Referees get a tech upgrade at the World Cup
Soccer fans will be focused on the players during the World Cup, but tech fans should keep an eye on the referees — Their equipment is getting an upgrade this year.
The first thing you may notice is a new, spray-foam-like shaving cream that refs will use to mark the position of free kicks. It vanishes a few seconds later.
“It’s kind of fun,” says Victor Matheson, a sports economist at The College of the Holy Cross in Massachusetts. He’s also a former ref for Major League Soccer and has used the spray before.
“But the big great innovation that really opens the door here is goal line technology,” says Matheson.
When the ball goes near the goal, you might also notice refs checking their watch – but not for the time.
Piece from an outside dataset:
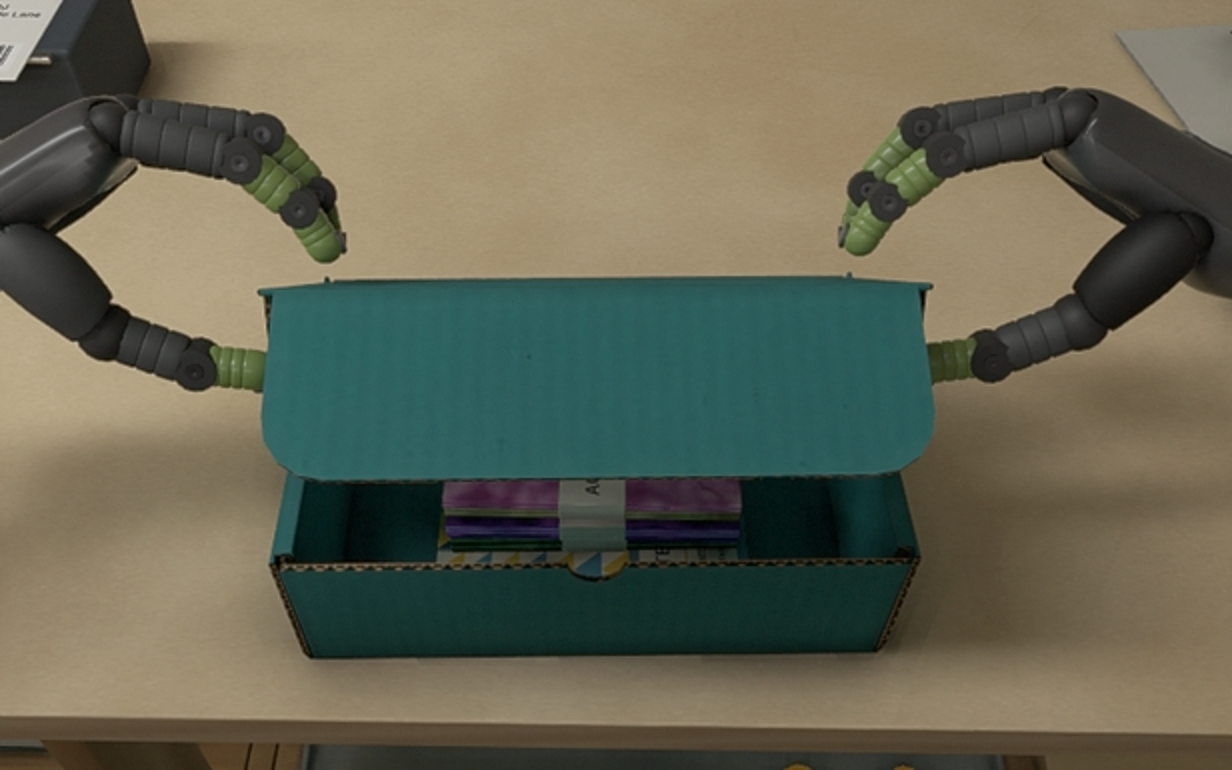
Seven high-speed cameras will now monitor each net and send an alert to the ref’s watch within a second of the ball crossing the goal line.
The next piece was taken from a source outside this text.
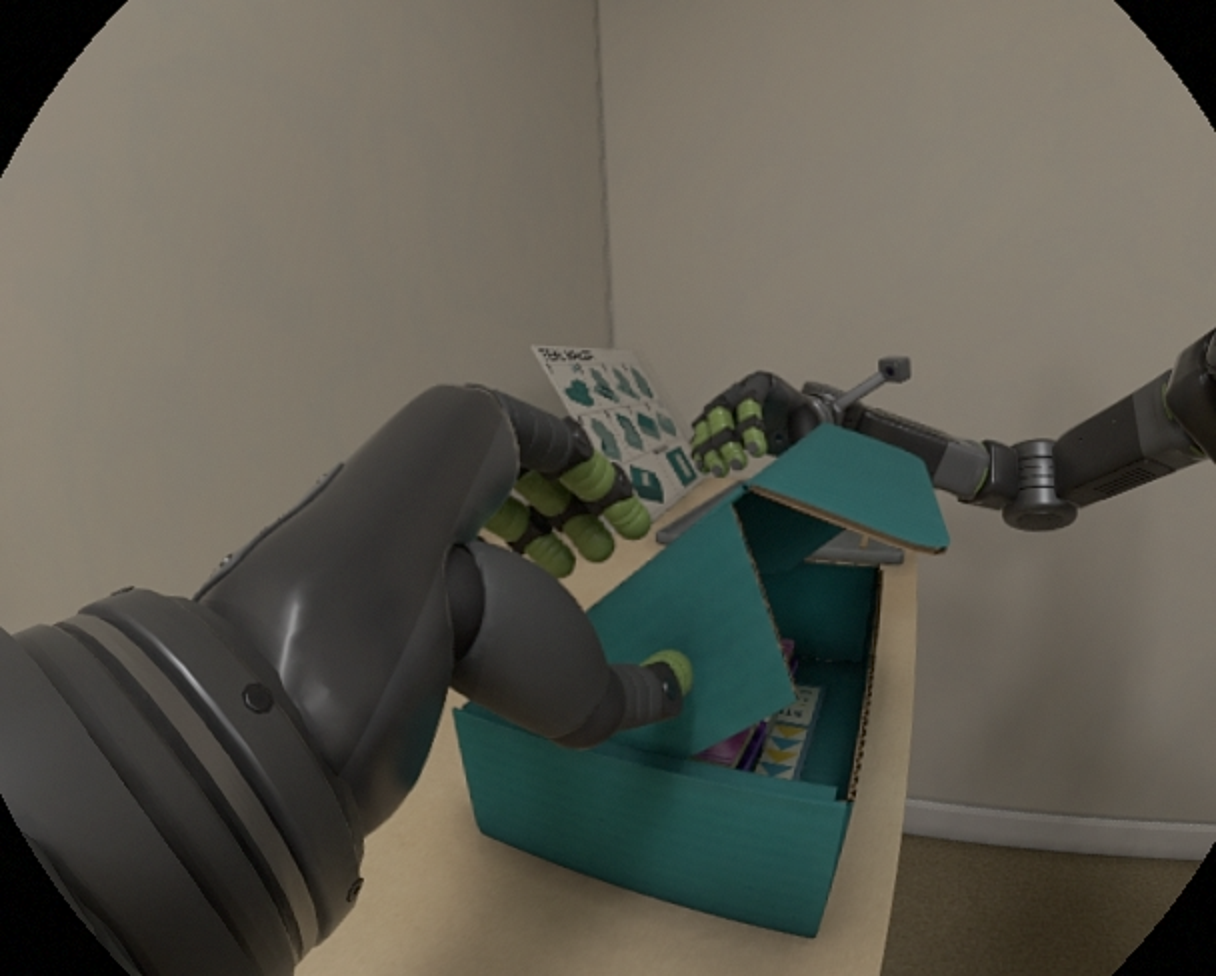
Sam Laird, who covers sports and technology for Mashable, says the hope is to avoid situations like the 2010 World Cup, where England lost a match to Germany thanks, in part, to a questionable call.
“It was a close play and the ref made the wrong call,” says Laird. “[It’s] a human error, but one that could have been corrected with the help of replay and for the first time that will be an option this year.”
But even with all the tech support refs will get at the World Cup this year, they are still human – which means there will likely be plenty of other reasons for fans to scream at them.